Özellikle kurumsal yapı ve kültürü de etkileyen değişim projelerinde istenen performans artışının görülmesi ve kalıcılığı sabır gerektirir. En ufak bir başarıyı zafer ilan etmek yerine dikkatli olup, bu başarıyı yeni taraftarlar kazanılmasında bir araç olarak kullanan liderlerin daha başarılı olduğu görülmüştür. Önce ufak muharebeler kazan, buradan elde ettiğin motivasyonla daha geniş bir alana yayıl. Genellikle heyecanlı yapıya sahip veya fazla dışa dönük yöneticiler sabırsız davranıp, erken zafer ilan etmeleri bazen olumsuz sonuçlanabiliyor.

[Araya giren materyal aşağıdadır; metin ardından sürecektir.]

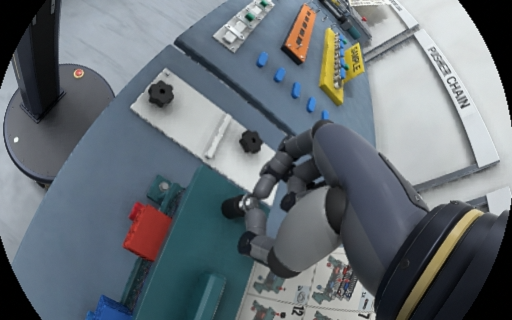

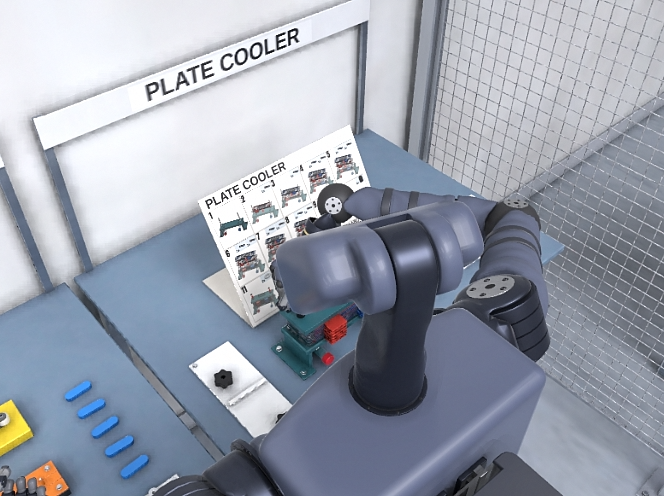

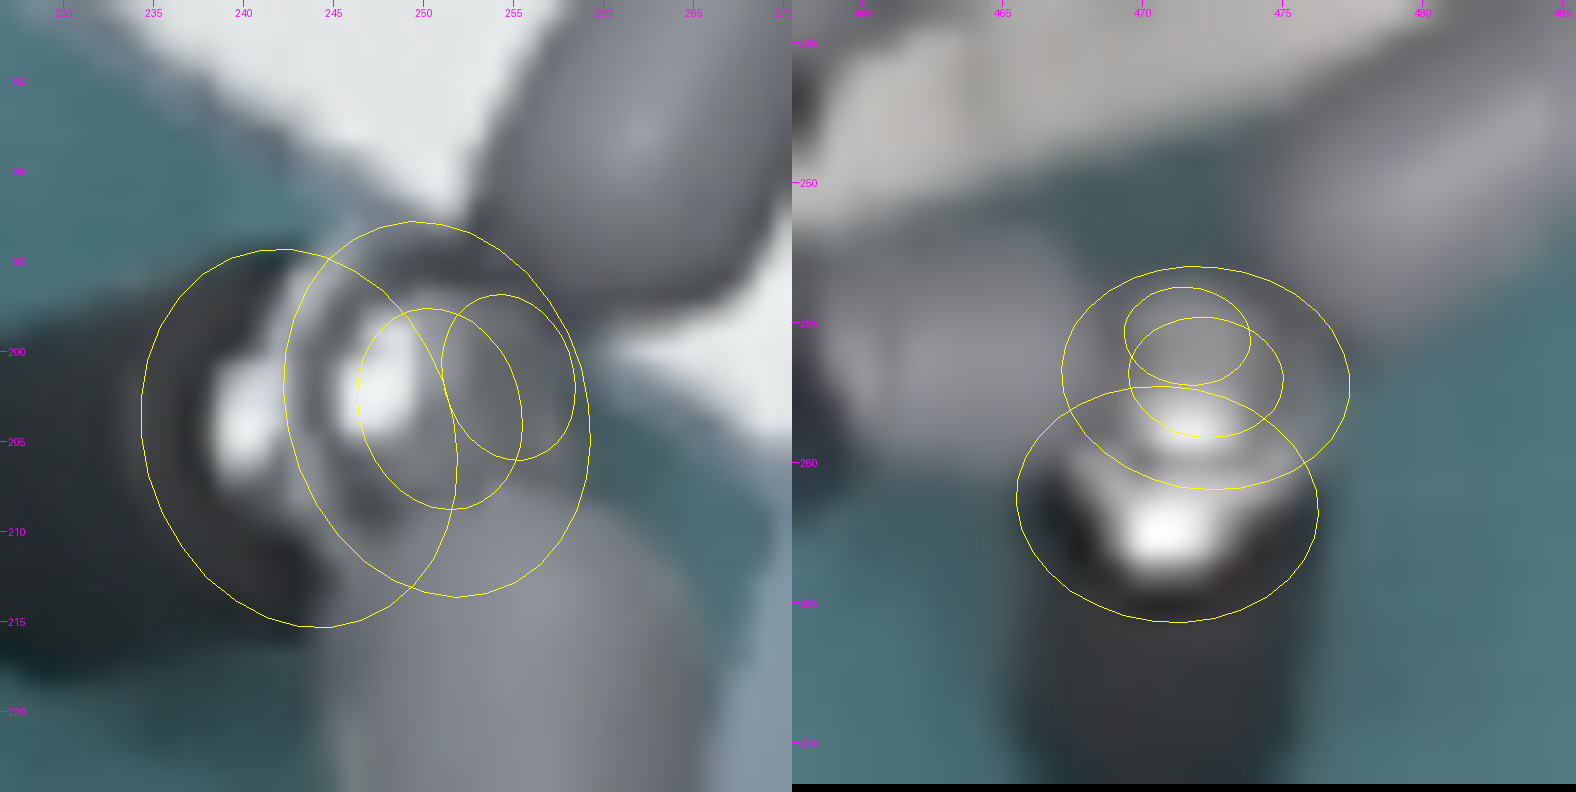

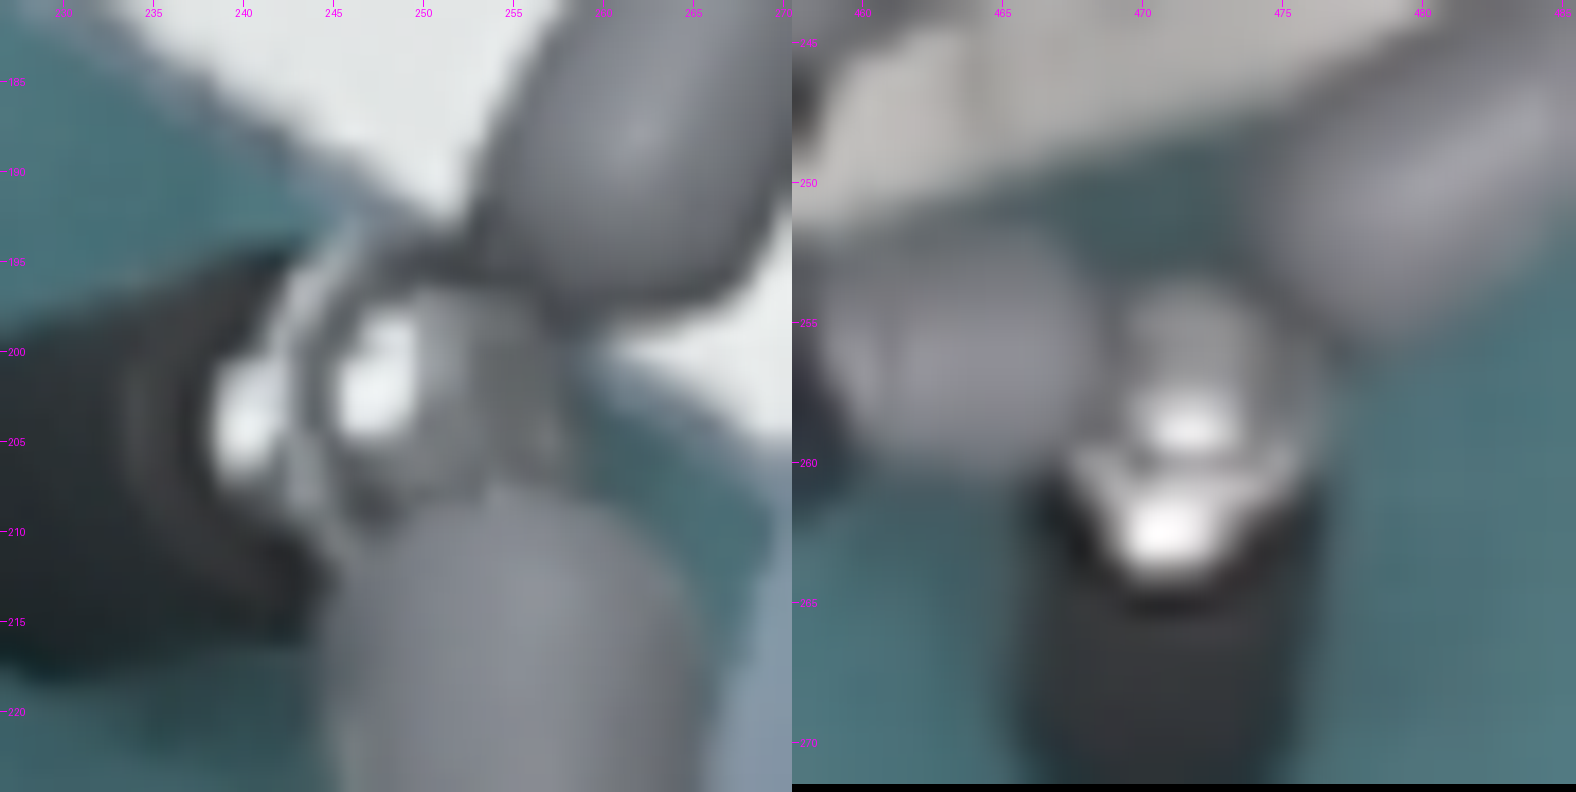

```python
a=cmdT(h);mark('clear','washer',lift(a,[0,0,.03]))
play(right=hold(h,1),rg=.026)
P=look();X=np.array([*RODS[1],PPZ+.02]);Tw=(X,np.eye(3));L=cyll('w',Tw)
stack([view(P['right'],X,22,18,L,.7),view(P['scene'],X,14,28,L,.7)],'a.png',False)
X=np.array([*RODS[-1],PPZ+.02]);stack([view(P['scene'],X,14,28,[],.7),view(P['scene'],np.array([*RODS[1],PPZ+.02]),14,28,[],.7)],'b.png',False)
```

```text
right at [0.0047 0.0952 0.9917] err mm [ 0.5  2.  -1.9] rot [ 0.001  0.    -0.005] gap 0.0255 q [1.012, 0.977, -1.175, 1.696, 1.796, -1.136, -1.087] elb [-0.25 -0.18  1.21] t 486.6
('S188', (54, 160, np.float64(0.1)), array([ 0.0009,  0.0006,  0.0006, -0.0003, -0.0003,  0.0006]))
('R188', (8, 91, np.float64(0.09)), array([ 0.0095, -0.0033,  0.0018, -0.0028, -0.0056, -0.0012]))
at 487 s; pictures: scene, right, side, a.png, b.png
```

Yeni Değerlerin Kurumsal Kültüre Yerleşmemesi

İnsanlarda bakış açısı ve davranış değişikliği gerektiren değişim projelerinde, belirlenen yeni vizyonu destekleyecek normlar ve değerler kurumda yer almadığı, desteklenmediği ve ilgili davranış değişikliklerine yol açmadığı sürece değişim projesinin kalıcılığı sağlanamıyor ve kısa bir süre sonra eski alışkanlıklara geri dönülüyor. Yukarıda sabır konusuna bu nedenle değindim. Yeni değerlerin kurum kültüründe yer alması yani kurumsallaşması zaman gerektirir. Burada insan kaynaklarına önemli bir rol düşüyor, yeni performans hedefleri, yeni eğitimler, desteklenecek davranışlar, vs. Bu nedenle insan kaynakları yöneticileri değişim projelerinin başından itibaren ilgili komiteler içinde yer almalıdırlar. Bu süreç orta çaplı kurumlarda ortalama 3-5 yıl, büyük kurumlarda ise minimum 5 yıldan başlar. Burada en büyük sorumluluk her kaynakta yer aldığı gibi CEO’lardan başlamak üzere, üst ve orta kademe yöneticilerine düşmektedir. Doğal olarak değişim birçok kişi için zordur. Çalışanlar organizasyonun yeni hedeflerine ulaşmasında gereken değer ve davranış değişikliklerini önce liderlerinde görmek isterler. Siz bu rolünüzü delege eder ve mikro yönetimle uğraşırsanız arkanızda yürüyecek insan bulamazsınız ve eleştiriler artar.

xxx

Kurumsal değişim çok karmaşık, çok fazla parametresi olan bir alan. Değişim projelerinde liderlerin yaptığı hataların hepsi bu kadar değil ama yaşanan tecrübeler bu makaledeki başlıkları ön plana çıkarıyor.